Ah, a classic. With doors that opened, too.
Again, a rather stately vehicle with opening doors.
This is one of the first ones I picked up. Looking back on it, I have no idea what the hell attracted me to a pink Datsun. It's not even a funky 70s color. What was I thinking?
Yep, I had this too. It's a track that you linked up and raced the cars down, it was flexible plastic, with raised edges to keep the cars inside the track, so you could create little hills and jumps and so forth. Loved this stuff. No idea what the hell happened to it.

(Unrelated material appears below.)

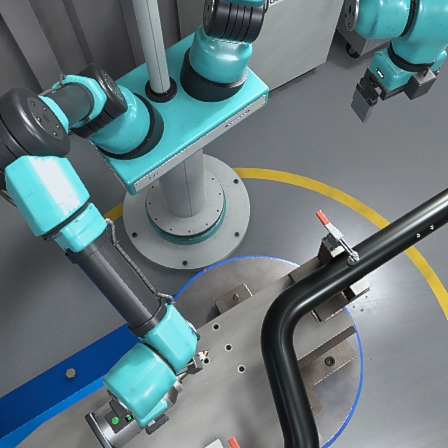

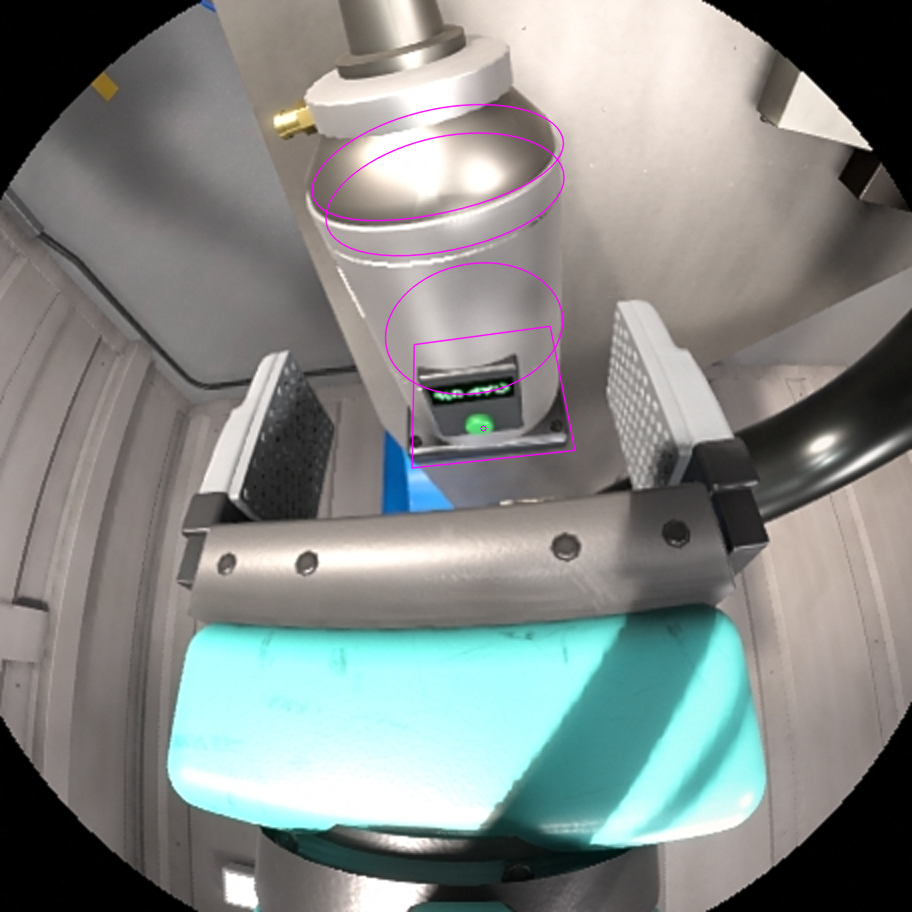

Okay... My Matchbox collection had a hierarchy; a kind of cross between a pantheon of gods and the Cosa Nostra. The leader of the pack in this rag-tag group of die-cast vehicles was the De Tomaso Pantera. I think I saw one once in real life and nearly wet my pants. De Tomaso was the coolest-looking, meanest, most animalistic car of them all. This one, along with the beefy Pontiac Firebird turbo at the bottom of this list, which was the Enforcer, ruled all my other cars. Yeah, I said it. My Matchbox cars had their personalities, which really makes wonder what kind of kid would put the windshields out with a dart, but I digress.
Another made up car, perhaps, or a dragster? Who knows. All I know is it looked like it had rocket launchers on the top, and that enough for me to buy it.
And of course, anything to do with space just had to be mine.
The Hellraiser, like quite a few of the dragster-style cars, is questionably based on a real car. It might be, it might not be. If we had the kind of Top Gear back then that we do today, I'd probably see it on TV, but back then... Not so much. These were great for racing on the Super Track, but with no canopy and such a big engine, I'd imagine anyone trying to really drive that beast would just sucked out the top on a straightaway.
This one was just goofy. The back wheels were connected to the little guy in the middle, so his head would pop up and down as you pushed it along.
Hey, this once had a number, and racing stripes! And doors that worked! Forget that it's a Renault, this is one car that obviously moved, and fast! Zoom-zoom, indeed!
This is probably the lamest one of the collection. It doesn't look fast, has a color scheme still stuck in the 60s, and the doors don't work, despite this one even having handles imprinted on those doors, which many of the cars didn't. Definitely one of the early purchases. I was young and impressionable back then. Like, yeah, 6, so sue me.
This was another crazy hot rod car I had back in the day. Anything where you could see bits of the engine were a turn-on for me when I was 6. Otherwise, a fairly non-descript car.
Hmm... Yeah. I don't know why they made it, I don't why I bought it, but... Yeah. Hovercraft. It had little wheels under it.
I was looking at the Hellraiser and thinking, didn't this come with, like, an engine cover that flipped up backwards? No, the Tanzara did. This held the rank of 3 in my pantheon of cars. I *hearted* my Tanzara. And, as an added bonus, it was part of the much-maligned Matchbox Streakers line.
I had to hunt a little further to find me a picture of my Enforcer, the beefiest Pontiac Firebird you ever saw. I may have mentioned before that I've always had a thing for that particular car in real life, and this is probabloy where it started. It just screams muscle, racing for pink slips, picking up chicks in Daisy Dukes on the main drag, doesn't it? Forget the fact that it's the kind of car you buy during your mid-life crisis, it's seriously cool, man.
There were many more in my collection, if I find any more pics I'll post them. Pics here are courtesy of 70er Matchbox, and Matchbox 1-75.